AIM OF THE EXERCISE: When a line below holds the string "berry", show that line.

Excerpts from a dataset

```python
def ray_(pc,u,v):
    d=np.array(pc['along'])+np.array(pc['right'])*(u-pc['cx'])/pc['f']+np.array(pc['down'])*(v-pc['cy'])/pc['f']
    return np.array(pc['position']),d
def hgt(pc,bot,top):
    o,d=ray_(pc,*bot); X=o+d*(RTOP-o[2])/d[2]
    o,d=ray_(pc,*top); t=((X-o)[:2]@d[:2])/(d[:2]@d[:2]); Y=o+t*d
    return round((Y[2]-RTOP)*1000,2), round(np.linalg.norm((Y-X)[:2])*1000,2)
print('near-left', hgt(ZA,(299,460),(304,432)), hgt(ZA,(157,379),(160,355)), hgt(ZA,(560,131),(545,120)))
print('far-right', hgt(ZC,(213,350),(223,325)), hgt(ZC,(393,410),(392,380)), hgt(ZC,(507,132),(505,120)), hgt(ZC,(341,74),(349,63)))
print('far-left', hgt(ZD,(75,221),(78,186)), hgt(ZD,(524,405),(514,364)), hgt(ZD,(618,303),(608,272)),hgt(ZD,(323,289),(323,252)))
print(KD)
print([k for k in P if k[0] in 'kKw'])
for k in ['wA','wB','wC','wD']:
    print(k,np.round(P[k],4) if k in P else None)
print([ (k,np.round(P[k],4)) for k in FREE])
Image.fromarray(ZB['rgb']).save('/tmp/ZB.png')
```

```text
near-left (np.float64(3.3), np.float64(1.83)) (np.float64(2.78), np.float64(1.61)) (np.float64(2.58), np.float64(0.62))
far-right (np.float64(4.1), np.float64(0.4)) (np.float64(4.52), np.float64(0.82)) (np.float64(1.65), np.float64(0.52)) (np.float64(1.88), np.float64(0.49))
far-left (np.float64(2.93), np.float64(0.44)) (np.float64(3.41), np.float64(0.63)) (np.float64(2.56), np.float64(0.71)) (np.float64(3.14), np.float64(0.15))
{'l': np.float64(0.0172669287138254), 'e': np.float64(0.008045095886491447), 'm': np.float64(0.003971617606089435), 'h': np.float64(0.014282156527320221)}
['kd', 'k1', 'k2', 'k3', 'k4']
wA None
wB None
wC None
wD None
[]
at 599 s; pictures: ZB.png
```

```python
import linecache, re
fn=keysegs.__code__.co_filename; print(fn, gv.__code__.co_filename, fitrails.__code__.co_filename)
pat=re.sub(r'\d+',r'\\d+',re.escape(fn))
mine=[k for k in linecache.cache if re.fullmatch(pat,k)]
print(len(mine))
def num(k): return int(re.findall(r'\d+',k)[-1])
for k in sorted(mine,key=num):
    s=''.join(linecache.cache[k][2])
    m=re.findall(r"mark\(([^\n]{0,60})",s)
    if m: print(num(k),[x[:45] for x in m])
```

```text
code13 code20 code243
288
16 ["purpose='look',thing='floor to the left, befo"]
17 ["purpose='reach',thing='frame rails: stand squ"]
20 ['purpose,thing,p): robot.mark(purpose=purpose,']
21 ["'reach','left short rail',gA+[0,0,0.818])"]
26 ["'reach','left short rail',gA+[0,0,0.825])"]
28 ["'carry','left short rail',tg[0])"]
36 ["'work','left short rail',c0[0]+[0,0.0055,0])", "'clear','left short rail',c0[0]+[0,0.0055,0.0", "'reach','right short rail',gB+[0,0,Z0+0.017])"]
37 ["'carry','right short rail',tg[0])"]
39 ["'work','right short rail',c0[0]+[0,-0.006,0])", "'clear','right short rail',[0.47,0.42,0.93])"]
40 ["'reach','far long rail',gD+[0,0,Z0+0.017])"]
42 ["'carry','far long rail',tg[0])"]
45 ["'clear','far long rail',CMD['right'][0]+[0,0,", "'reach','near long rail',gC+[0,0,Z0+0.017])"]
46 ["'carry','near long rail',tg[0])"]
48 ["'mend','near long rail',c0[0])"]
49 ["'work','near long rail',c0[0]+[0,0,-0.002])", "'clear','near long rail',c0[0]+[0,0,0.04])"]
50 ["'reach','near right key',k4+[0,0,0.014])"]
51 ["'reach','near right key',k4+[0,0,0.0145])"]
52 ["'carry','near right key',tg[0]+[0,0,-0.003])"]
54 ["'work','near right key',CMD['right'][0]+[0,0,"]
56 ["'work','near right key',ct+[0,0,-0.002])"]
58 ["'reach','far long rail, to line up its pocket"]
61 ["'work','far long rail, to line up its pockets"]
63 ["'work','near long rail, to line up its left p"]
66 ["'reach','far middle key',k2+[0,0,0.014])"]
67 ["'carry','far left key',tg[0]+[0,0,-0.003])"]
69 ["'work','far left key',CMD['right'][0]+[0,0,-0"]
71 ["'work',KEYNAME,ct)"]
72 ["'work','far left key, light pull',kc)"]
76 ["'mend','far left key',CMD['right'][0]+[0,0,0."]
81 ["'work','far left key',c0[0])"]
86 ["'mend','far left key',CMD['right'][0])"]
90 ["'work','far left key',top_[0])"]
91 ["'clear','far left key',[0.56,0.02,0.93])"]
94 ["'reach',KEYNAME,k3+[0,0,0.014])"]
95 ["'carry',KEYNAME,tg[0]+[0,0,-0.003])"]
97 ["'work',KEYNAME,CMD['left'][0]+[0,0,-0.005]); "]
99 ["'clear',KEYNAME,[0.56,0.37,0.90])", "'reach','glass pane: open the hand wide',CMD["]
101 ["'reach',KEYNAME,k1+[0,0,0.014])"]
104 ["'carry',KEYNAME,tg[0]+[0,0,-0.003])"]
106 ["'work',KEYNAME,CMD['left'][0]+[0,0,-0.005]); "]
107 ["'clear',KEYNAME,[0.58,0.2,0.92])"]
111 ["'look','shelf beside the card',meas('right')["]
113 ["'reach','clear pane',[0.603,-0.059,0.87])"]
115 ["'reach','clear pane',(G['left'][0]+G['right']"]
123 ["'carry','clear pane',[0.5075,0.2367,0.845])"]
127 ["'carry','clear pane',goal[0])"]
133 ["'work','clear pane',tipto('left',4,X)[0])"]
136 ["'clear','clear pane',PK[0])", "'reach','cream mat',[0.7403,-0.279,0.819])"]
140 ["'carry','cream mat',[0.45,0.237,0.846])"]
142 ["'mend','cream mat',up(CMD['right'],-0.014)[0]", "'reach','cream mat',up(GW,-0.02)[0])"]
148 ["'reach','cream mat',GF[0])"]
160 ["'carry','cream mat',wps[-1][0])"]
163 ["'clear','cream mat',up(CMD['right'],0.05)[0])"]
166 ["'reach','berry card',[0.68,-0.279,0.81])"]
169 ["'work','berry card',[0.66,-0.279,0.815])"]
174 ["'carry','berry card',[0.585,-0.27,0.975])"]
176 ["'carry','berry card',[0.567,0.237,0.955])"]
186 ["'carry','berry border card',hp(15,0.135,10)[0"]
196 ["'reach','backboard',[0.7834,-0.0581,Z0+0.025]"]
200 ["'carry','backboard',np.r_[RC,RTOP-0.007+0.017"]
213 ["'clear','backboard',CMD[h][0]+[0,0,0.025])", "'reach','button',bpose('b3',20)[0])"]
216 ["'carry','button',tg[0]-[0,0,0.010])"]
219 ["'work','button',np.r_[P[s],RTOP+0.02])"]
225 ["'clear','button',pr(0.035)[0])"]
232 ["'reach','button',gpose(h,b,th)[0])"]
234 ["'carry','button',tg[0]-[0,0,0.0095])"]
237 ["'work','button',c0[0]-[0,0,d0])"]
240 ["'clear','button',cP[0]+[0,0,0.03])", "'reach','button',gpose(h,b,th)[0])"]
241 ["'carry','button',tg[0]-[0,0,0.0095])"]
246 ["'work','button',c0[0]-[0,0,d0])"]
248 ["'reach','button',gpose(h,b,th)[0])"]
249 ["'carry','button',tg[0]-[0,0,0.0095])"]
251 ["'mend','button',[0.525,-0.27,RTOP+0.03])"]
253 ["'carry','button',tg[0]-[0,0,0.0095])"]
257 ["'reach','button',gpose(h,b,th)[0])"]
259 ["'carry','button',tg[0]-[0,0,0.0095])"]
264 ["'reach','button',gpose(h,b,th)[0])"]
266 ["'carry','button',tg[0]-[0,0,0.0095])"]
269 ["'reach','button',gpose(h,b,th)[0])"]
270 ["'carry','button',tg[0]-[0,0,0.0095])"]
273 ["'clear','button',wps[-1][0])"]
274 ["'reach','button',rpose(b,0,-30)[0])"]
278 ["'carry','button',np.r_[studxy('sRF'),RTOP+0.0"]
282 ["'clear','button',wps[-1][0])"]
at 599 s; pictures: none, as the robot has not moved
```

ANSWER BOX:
166 ["'reach','berry card',[0.68,-0.279,0.81])"]
169 ["'work','berry card',[0.66,-0.279,0.815])"]
174 ["'carry','berry card',[0.585,-0.27,0.975])"]
176 ["'carry','berry card',[0.567,0.237,0.955])"]
186 ["'carry','berry border card',hp(15,0.135,10)[0"]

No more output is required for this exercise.